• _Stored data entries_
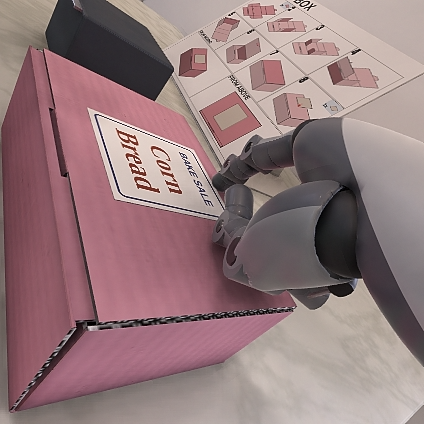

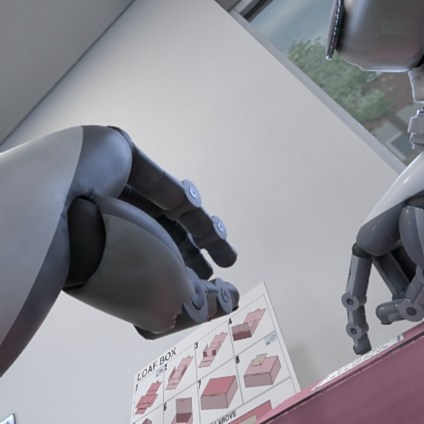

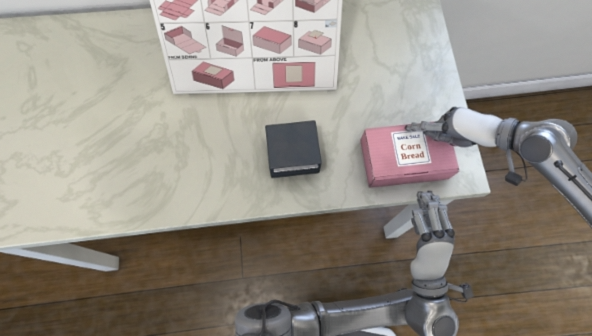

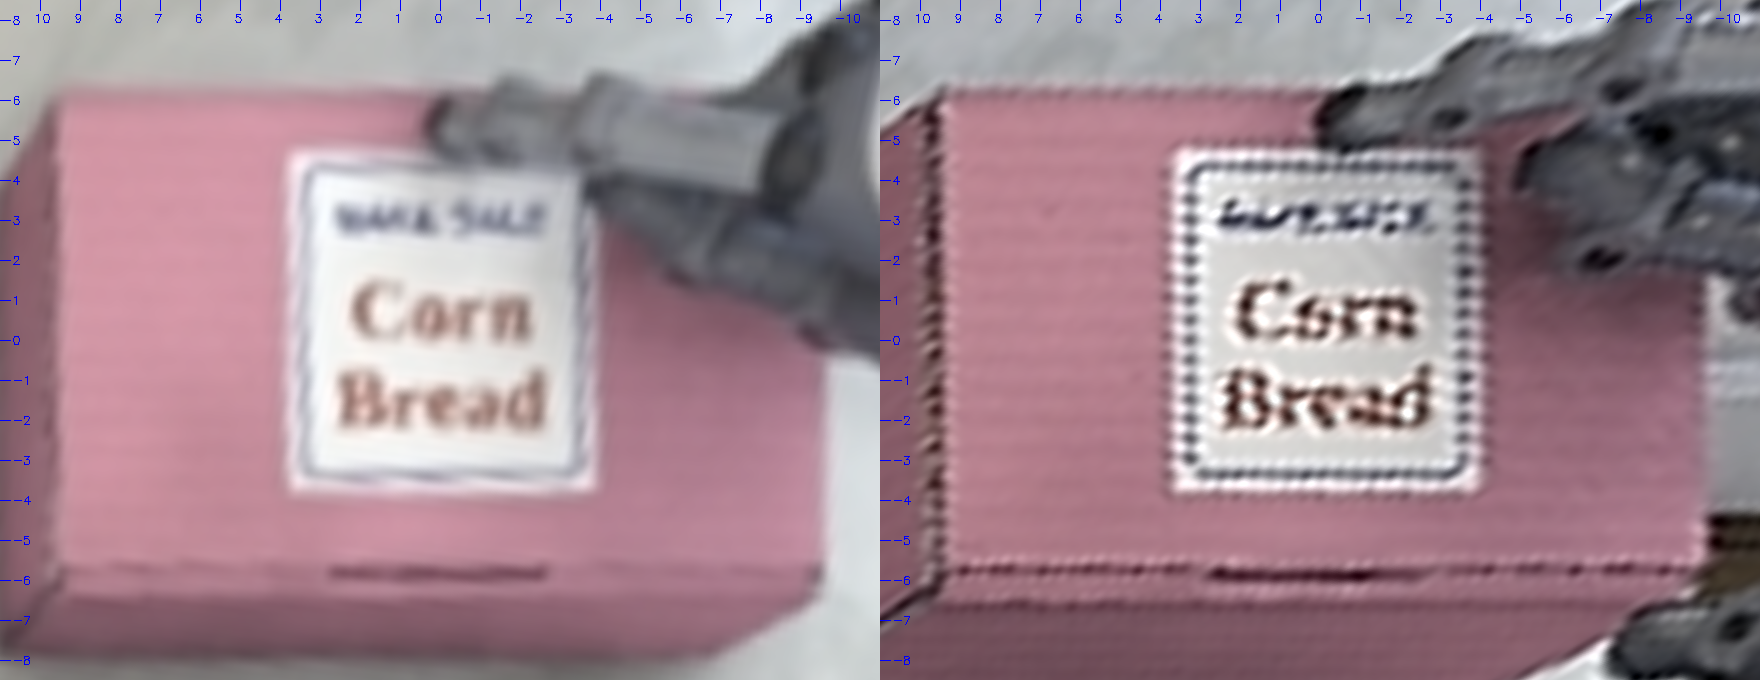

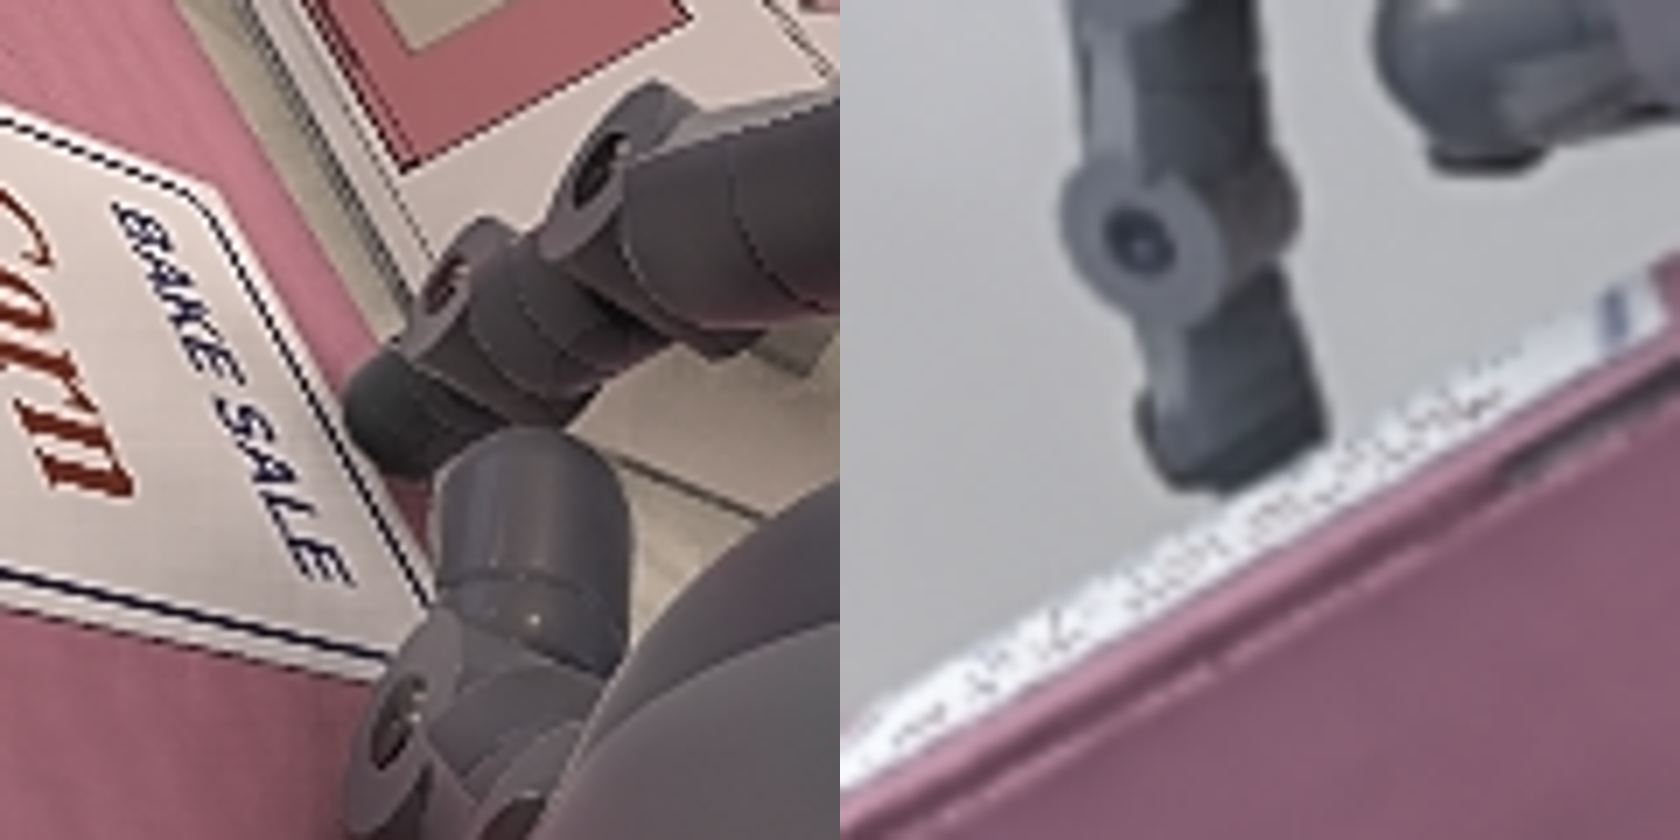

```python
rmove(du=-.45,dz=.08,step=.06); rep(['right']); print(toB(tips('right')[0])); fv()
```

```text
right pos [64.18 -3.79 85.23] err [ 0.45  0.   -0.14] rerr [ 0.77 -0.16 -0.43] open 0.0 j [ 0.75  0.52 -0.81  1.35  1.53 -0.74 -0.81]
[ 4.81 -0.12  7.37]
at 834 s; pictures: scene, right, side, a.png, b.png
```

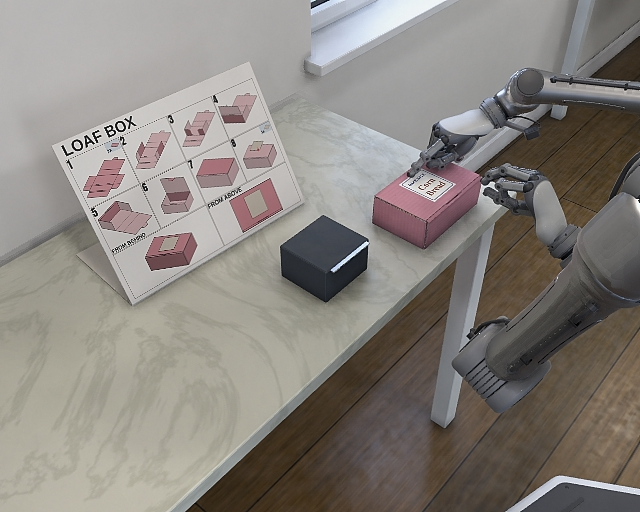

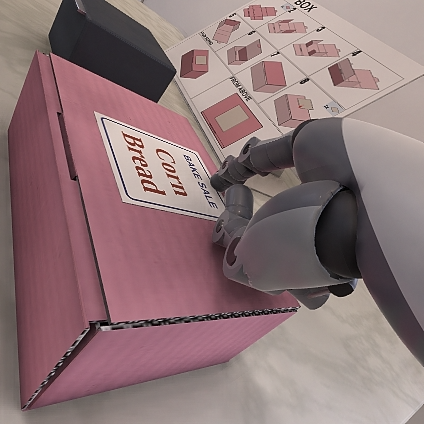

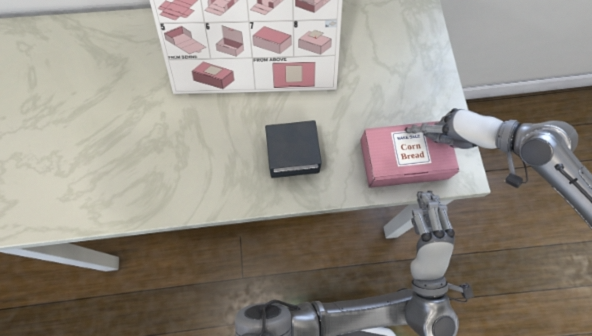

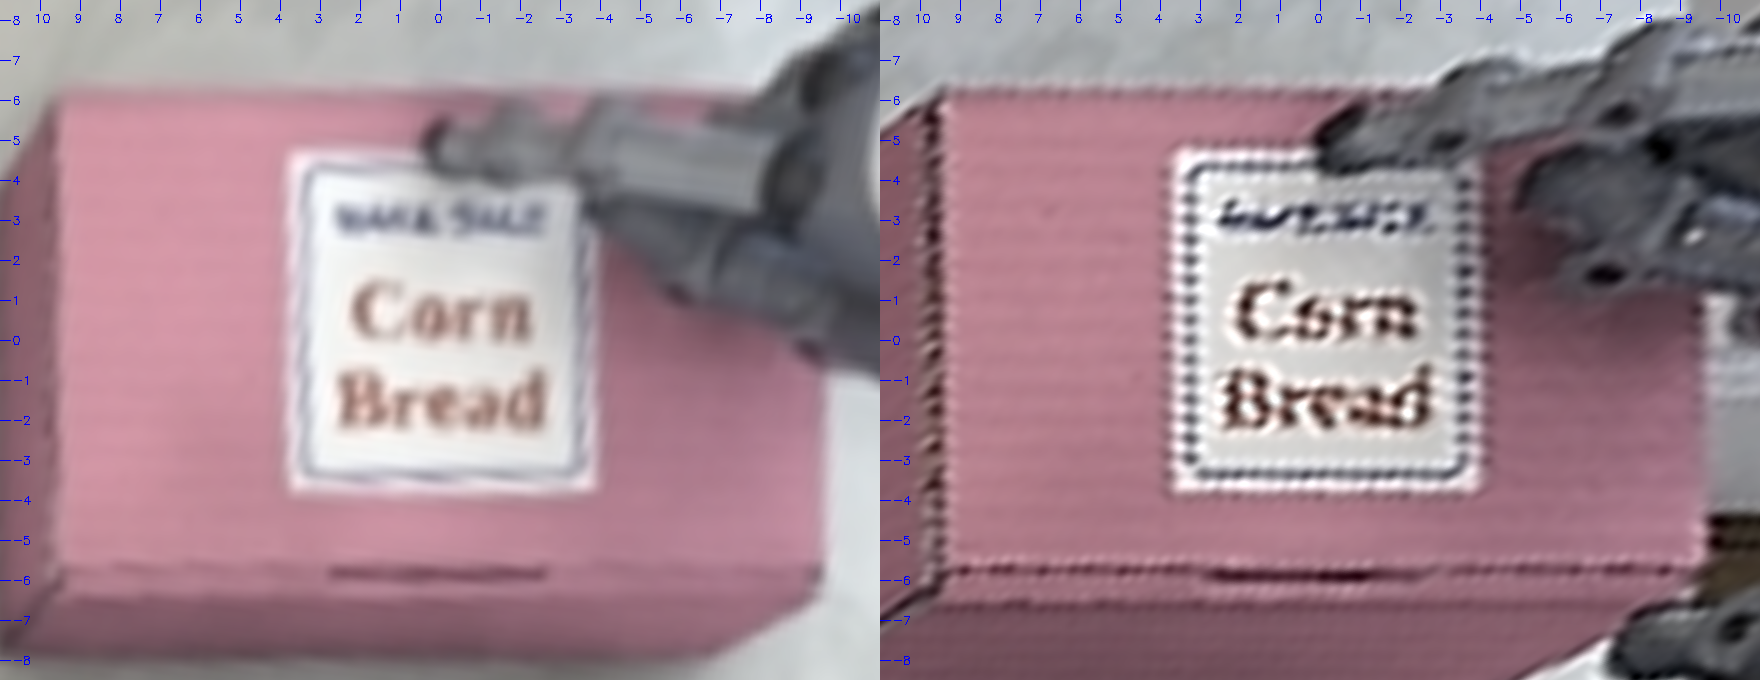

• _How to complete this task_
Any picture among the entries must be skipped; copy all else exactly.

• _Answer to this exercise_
```python
rmove(du=-.45,dz=.08,step=.06); rep(['right']); print(toB(tips('right')[0])); fv()
```

```text
right pos [64.18 -3.79 85.23] err [ 0.45  0.   -0.14] rerr [ 0.77 -0.16 -0.43] open 0.0 j [ 0.75  0.52 -0.81  1.35  1.53 -0.74 -0.81]
[ 4.81 -0.12  7.37]
at 834 s; pictures: scene, right, side, a.png, b.png
```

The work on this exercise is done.